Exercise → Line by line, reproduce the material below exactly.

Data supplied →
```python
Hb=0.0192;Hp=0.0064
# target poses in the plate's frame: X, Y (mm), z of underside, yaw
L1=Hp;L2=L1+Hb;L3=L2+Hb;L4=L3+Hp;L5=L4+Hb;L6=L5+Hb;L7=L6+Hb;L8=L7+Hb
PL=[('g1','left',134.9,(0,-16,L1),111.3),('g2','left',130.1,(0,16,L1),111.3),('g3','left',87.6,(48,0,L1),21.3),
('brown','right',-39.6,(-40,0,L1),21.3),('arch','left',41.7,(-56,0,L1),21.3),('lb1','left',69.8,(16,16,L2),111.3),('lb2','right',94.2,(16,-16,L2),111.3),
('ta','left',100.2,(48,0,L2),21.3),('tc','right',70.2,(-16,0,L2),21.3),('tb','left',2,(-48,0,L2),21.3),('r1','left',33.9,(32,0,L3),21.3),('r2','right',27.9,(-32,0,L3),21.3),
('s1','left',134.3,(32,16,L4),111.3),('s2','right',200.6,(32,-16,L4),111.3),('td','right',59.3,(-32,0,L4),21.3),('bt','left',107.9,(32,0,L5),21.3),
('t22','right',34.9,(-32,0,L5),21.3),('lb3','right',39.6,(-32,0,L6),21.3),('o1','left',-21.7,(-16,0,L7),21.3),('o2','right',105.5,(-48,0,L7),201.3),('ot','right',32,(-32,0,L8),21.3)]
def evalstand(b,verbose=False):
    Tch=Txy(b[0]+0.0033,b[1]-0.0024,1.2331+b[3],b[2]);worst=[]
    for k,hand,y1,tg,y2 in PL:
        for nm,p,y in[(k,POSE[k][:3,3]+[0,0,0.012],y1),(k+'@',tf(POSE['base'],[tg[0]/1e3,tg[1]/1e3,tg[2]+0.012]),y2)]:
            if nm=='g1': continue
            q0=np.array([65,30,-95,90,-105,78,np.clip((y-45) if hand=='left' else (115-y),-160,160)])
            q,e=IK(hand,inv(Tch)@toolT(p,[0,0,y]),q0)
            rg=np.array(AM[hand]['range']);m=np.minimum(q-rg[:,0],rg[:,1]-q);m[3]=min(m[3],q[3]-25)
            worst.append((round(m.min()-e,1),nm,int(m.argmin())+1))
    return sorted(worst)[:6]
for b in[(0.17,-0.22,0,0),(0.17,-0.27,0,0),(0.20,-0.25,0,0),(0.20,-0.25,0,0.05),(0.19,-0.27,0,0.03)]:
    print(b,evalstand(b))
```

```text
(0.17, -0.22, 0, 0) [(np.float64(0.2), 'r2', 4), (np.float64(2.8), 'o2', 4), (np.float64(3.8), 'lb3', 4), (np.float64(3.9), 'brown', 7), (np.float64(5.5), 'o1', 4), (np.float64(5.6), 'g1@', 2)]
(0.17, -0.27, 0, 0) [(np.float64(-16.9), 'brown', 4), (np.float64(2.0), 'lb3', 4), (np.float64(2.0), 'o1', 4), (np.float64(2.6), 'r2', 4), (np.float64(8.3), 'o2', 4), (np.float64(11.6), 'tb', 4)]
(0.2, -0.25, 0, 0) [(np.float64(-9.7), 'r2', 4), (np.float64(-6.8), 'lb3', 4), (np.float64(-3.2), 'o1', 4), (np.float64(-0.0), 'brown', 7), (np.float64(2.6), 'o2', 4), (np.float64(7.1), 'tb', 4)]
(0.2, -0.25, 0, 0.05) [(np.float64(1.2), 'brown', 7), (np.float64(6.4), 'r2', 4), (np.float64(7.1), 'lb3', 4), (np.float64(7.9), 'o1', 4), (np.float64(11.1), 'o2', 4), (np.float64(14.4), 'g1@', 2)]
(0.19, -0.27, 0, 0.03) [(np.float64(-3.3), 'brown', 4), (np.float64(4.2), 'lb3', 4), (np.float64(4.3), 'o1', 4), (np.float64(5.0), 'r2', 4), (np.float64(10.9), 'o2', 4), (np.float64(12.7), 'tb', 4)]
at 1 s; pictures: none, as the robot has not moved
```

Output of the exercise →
```python
Hb=0.0192;Hp=0.0064
# target poses in the plate's frame: X, Y (mm), z of underside, yaw
L1=Hp;L2=L1+Hb;L3=L2+Hb;L4=L3+Hp;L5=L4+Hb;L6=L5+Hb;L7=L6+Hb;L8=L7+Hb
PL=[('g1','left',134.9,(0,-16,L1),111.3),('g2','left',130.1,(0,16,L1),111.3),('g3','left',87.6,(48,0,L1),21.3),
('brown','right',-39.6,(-40,0,L1),21.3),('arch','left',41.7,(-56,0,L1),21.3),('lb1','left',69.8,(16,16,L2),111.3),('lb2','right',94.2,(16,-16,L2),111.3),
('ta','left',100.2,(48,0,L2),21.3),('tc','right',70.2,(-16,0,L2),21.3),('tb','left',2,(-48,0,L2),21.3),('r1','left',33.9,(32,0,L3),21.3),('r2','right',27.9,(-32,0,L3),21.3),
('s1','left',134.3,(32,16,L4),111.3),('s2','right',200.6,(32,-16,L4),111.3),('td','right',59.3,(-32,0,L4),21.3),('bt','left',107.9,(32,0,L5),21.3),
('t22','right',34.9,(-32,0,L5),21.3),('lb3','right',39.6,(-32,0,L6),21.3),('o1','left',-21.7,(-16,0,L7),21.3),('o2','right',105.5,(-48,0,L7),201.3),('ot','right',32,(-32,0,L8),21.3)]
def evalstand(b,verbose=False):
    Tch=Txy(b[0]+0.0033,b[1]-0.0024,1.2331+b[3],b[2]);worst=[]
    for k,hand,y1,tg,y2 in PL:
        for nm,p,y in[(k,POSE[k][:3,3]+[0,0,0.012],y1),(k+'@',tf(POSE['base'],[tg[0]/1e3,tg[1]/1e3,tg[2]+0.012]),y2)]:
            if nm=='g1': continue
            q0=np.array([65,30,-95,90,-105,78,np.clip((y-45) if hand=='left' else (115-y),-160,160)])
            q,e=IK(hand,inv(Tch)@toolT(p,[0,0,y]),q0)
            rg=np.array(AM[hand]['range']);m=np.minimum(q-rg[:,0],rg[:,1]-q);m[3]=min(m[3],q[3]-25)
            worst.append((round(m.min()-e,1),nm,int(m.argmin())+1))
    return sorted(worst)[:6]
for b in[(0.17,-0.22,0,0),(0.17,-0.27,0,0),(0.20,-0.25,0,0),(0.20,-0.25,0,0.05),(0.19,-0.27,0,0.03)]:
    print(b,evalstand(b))
```

```text
(0.17, -0.22, 0, 0) [(np.float64(0.2), 'r2', 4), (np.float64(2.8), 'o2', 4), (np.float64(3.8), 'lb3', 4), (np.float64(3.9), 'brown', 7), (np.float64(5.5), 'o1', 4), (np.float64(5.6), 'g1@', 2)]
(0.17, -0.27, 0, 0) [(np.float64(-16.9), 'brown', 4), (np.float64(2.0), 'lb3', 4), (np.float64(2.0), 'o1', 4), (np.float64(2.6), 'r2', 4), (np.float64(8.3), 'o2', 4), (np.float64(11.6), 'tb', 4)]
(0.2, -0.25, 0, 0) [(np.float64(-9.7), 'r2', 4), (np.float64(-6.8), 'lb3', 4), (np.float64(-3.2), 'o1', 4), (np.float64(-0.0), 'brown', 7), (np.float64(2.6), 'o2', 4), (np.float64(7.1), 'tb', 4)]
(0.2, -0.25, 0, 0.05) [(np.float64(1.2), 'brown', 7), (np.float64(6.4), 'r2', 4), (np.float64(7.1), 'lb3', 4), (np.float64(7.9), 'o1', 4), (np.float64(11.1), 'o2', 4), (np.float64(14.4), 'g1@', 2)]
(0.19, -0.27, 0, 0.03) [(np.float64(-3.3), 'brown', 4), (np.float64(4.2), 'lb3', 4), (np.float64(4.3), 'o1', 4), (np.float64(5.0), 'r2', 4), (np.float64(10.9), 'o2', 4), (np.float64(12.7), 'tb', 4)]
at 1 s; pictures: none, as the robot has not moved
```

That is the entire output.